Ahmet Cemal
Ahmet Cemal cemal.cemdost@gmail.com Son Yazısı / Tüm Yazıları

Bu toplumun DNA’sını Kafka düzeltemez...

09 Kasım 2015 Pazartesi

Birkaç gün önce Can Yayınları’ndan adıma gelen küçük bir paket. Küçük, ama içinde yılların ağırlığını taşımakta: Franz Kafka’nın 1. basımı 1986’da yapılan “Dönüşüm” (“Die Verwandlung”) başlıklı çevirisinin 50. basımı! 49. basımdan sonra çok yakın bir dostuma bir sonraki ellinci basımın haberini verdiğimde, bana şu hiç unutamayacağım sözü söylemişti: “Ahmetçim, güzel ama, toplum bir türlü dönüşmüyor!
Çok haklıydı. Toplumun okuryazar kesimi (çok küçük bir bölümü dışında) büyük bir olasılıkla ileride, örneğin yüzüncü basımdan sonra da değişmeyecek. Çünkü Kafka’nın, bu toplumun bozulmuş DNA’sını tek başına düzeltebilmesi olanaksız. Bir zamanlar, 1940’ların başında, Mustafa Kemal’in rüzgârıyla yola çıkan Köy Enstitüleri, bu işi küçük bir çobanın heybesine “Antigone”yi yerleştirmekle başlatmış ve sanırım Montaigne’e kadar da vardırmıştı. Öyle hızlı ve güçlü bir rüzgârdı ki, Montaigne’den Kafka’ya kadar uzanan dev boşluğu da bilgi birikimleriyle ve eleştirel düşüncenin bereketiyle, üstelik inanılmayacak kadar kısa bir sürede doldurması beklenebilirdi. İşte o zaman Kafka’nın “Dönüşüm”ü de kendisine hazırlanan zemine sağlam basarak devreye girebilir, toplumu dönüştürme işinde kendisine düşen payı –belki elli basımı bile beklemeden– yerine getirebilirdi.
Ama olmadı. Türlü iftiralarla ve yalanlarla o rüzgârın önünü kestiler. Bu kez okur-yazarların iftira ve yalan rüzgârlarının dümen suyuna giren bölümü de eline aldığı kitapları okumak yerine onlara sadece bakmaya başladı. Tıpkı atölyemize bu yıl katılan genç değerlerden şair Eren Ergün’ün “BKZ.” adlı şiirinde dediği gibi: “...Bakınız sayfa 43 / Bakınız syf 141 / Bakınız / Bakınız / Hiçbir şey olmamış gibi bakınız / Öyle / Boş boş bakınız / Gelene geçene bakınız / Referanslara bakınız / Camdan dışarı yerine / Önce gidip / Bir aynaya bakınız.”
Bakmazlar. Genelde bakmazlar. Çünkü eleştirel düşünceye, dahası ‘eleştirel’ sözcüğüne bile ‘öcü’ gözüyle bakanlar, kendilerini özeleştirinin eşiğine getirebilecek her adıma karşı neredeyse içgüdüsel denilebilecek bir korku beslerler. Haklıdırlar da.

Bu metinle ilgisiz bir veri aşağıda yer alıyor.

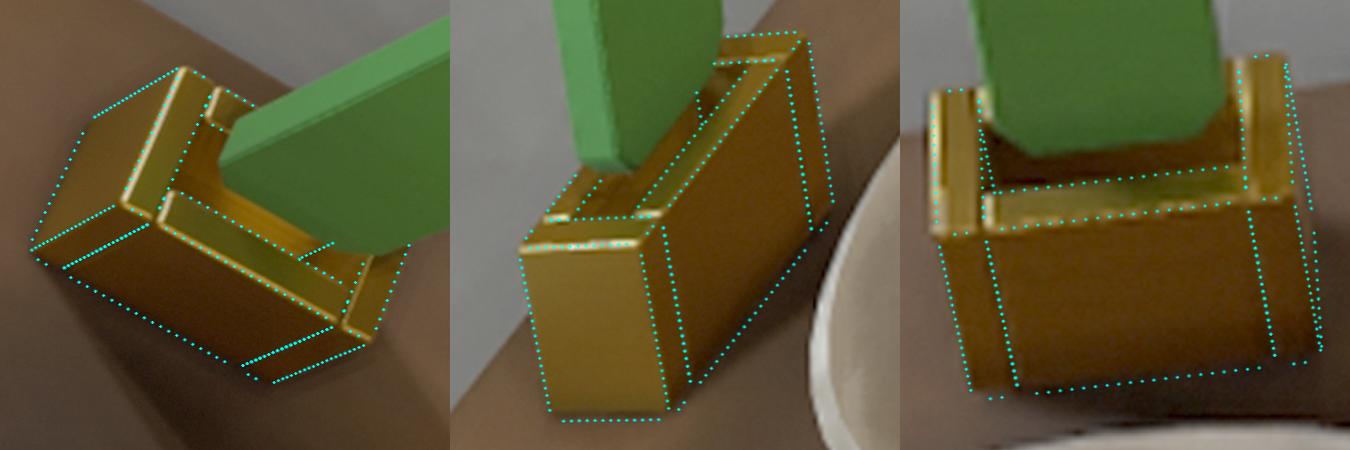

Çünkü bu bağlamda ‘ayna’, insana kendini ‘görmek istediği’ gibi değil, ama ansızın ‘olduğu gibi’ gösteriveren çok tehlikeli bir nesneye de dönüşebilecek kadar nesnel’dir!
Bu yıl atölyemize dahil ettiğimiz yeni üyeler, geçen perşembe akşamı “Başlangıcından Günümüze Eleştirel Düşüncenin Gelişme Süreci” başlıklı dersimizde gerçekleştirdiğimiz “Toplumsal- Kültürel Bir Olgu Olarak 1 Kasım Seçimlerinin Eleştirel Değerlendirilmesi” başlıklı tartışmada, gerek üslup gerekse içerik zenginliği bağlamında atölyemizi daha önce eşine rastlamadığım kadar yüksek bir düzeye taşıdılar. Ve ben de anladım ki onlar, aynı zamanda Kafka’nın “Dönüşüm”üne daha şimdiden sonuna kadar açık olan bireyler. Şimdi bu saptamamla ilgili olarak bana; “Ne o, kendi atölyeni mi eleştiriyorsun?” diye sorulursa eğer, yanıtım şu olur: “Ben, gerektiğinde her şeyden önce kendi kurduğum atölyeye eleştirel düşüncenin süzgecinden bakmaktan çekinirsem, orada eleştirel düşünce dersleri verme hakkına sahip olabilir miyim? Kültür yerine kültürsüzlük üretmekten kaçınmanın başka bir yolu var mı?”